Os acusados não policiais são: os empresários Ademir Pereira de Andrade e Robinson Granger de Moura; o advogado Ahmed Hassan Saleh; e a esposa de um dos policiais, Danielle Bezerra dos Santos.

O Gaeco pede que alguns dos réus sejam condenados parcialmente, porque nem todos se envolveram em todas as categorias de crimes listados.
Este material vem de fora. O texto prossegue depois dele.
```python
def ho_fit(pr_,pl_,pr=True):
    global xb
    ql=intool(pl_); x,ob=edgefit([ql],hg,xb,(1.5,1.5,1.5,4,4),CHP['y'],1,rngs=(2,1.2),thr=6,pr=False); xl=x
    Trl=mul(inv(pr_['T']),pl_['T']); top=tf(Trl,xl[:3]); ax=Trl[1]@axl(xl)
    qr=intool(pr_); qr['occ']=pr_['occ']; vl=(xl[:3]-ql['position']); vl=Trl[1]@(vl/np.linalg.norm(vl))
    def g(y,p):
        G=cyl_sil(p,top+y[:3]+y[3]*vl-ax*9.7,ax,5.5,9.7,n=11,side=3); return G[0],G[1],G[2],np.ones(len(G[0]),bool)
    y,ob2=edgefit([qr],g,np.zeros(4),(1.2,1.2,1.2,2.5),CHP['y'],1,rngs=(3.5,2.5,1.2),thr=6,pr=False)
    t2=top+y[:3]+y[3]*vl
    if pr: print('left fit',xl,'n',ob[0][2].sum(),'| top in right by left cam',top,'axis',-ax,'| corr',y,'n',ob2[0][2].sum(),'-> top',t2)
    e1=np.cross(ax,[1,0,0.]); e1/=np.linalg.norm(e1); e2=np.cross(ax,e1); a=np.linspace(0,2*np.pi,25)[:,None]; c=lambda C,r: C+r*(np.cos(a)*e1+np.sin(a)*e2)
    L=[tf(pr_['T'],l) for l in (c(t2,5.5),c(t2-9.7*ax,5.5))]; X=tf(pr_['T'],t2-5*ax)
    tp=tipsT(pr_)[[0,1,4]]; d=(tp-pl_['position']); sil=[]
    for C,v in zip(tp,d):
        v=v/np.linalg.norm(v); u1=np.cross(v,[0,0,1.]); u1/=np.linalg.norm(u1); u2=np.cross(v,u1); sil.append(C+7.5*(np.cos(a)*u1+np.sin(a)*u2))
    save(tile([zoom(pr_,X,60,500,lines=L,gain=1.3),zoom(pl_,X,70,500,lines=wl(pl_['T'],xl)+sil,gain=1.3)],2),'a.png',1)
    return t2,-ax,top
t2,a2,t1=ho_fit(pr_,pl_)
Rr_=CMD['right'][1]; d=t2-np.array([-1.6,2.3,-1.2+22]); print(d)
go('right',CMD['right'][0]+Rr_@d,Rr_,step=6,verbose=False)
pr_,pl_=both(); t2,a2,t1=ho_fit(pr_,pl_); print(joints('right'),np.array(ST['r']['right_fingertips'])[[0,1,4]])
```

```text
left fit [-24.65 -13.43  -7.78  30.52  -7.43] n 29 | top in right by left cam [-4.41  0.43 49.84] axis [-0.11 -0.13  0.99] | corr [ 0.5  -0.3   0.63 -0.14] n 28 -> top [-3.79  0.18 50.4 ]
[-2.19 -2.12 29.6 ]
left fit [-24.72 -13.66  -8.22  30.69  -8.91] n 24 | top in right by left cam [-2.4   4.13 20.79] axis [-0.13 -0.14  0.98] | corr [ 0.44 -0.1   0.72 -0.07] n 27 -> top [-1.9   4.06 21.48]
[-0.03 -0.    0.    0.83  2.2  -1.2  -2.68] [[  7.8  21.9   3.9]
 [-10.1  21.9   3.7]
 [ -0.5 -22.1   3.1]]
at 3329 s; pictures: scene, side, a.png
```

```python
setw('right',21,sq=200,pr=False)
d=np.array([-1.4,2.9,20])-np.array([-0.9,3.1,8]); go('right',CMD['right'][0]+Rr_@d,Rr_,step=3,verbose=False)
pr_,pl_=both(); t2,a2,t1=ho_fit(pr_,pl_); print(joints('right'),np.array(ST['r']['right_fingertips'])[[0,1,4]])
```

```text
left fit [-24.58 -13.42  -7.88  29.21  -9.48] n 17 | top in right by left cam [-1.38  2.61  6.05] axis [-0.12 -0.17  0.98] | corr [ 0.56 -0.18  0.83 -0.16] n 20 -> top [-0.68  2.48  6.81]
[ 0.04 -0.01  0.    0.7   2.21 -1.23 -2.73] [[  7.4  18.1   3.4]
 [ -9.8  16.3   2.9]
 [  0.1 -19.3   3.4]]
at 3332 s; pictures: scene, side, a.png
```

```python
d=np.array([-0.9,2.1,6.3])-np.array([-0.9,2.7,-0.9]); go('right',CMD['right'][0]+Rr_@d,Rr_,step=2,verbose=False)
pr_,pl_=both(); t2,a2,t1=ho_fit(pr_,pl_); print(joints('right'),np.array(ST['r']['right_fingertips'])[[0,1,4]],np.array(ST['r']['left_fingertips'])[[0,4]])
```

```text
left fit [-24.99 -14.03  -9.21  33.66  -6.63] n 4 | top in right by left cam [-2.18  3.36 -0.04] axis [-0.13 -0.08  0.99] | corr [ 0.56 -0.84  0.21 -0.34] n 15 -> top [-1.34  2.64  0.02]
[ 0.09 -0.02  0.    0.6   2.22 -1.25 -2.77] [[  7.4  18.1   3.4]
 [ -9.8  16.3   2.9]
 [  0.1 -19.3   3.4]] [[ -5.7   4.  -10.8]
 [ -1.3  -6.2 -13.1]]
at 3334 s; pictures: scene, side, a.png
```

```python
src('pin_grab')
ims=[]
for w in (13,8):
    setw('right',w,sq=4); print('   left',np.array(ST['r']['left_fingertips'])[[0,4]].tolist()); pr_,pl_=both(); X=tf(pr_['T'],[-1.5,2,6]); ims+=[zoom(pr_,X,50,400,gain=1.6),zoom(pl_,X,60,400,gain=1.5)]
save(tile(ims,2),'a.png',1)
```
O que cada um deles praticou está descrito em detalhes no documento enviado à justiça, um memorial com mais de 300 páginas contendo trocas de mensagens, depoimentos e outros elementos de prova.

A operação teve enfoque principalmente em esquemas para transferência de grande soma de dinheiro e bens.

"As apurações identificaram movimentações milionárias, aquisição dissimulada de imóveis de alto padrão, uso de empresas de fachada e ocultação patrimonial em benefício de integrantes da facção criminosa", afirmou o Gaeco.

Os promotores detalham também como cada policial se envolveu no esquema

"Policiais civis denunciados teriam exercido papel estratégico para a organização criminosa, utilizando as funções públicas para favorecer integrantes da facção, garantir proteção às atividades ilícitas e obter vantagens indevidas", dizem os promotores. "Entre os fatos narrados estão suspeitas de solicitação de propina, recebimento de presentes de alto valor e apropriação de relógios de luxo durante o cumprimento de mandados judiciais."

O trabalho de tribunal após a operação policial foi longo. "No curso da instrução, foram realizadas 13 audiências, em que foram ouvidas quatro testemunhas comuns, cerca de 60 testemunhas arroladas pelas defesas e uma testemunha do juízo, sendo interrogados 13 réus", informa o documento.

O Ministério Público e os advogados de defesa têm agora 40 dias para apresentar suas considerações finais à Justiça antes da sentença.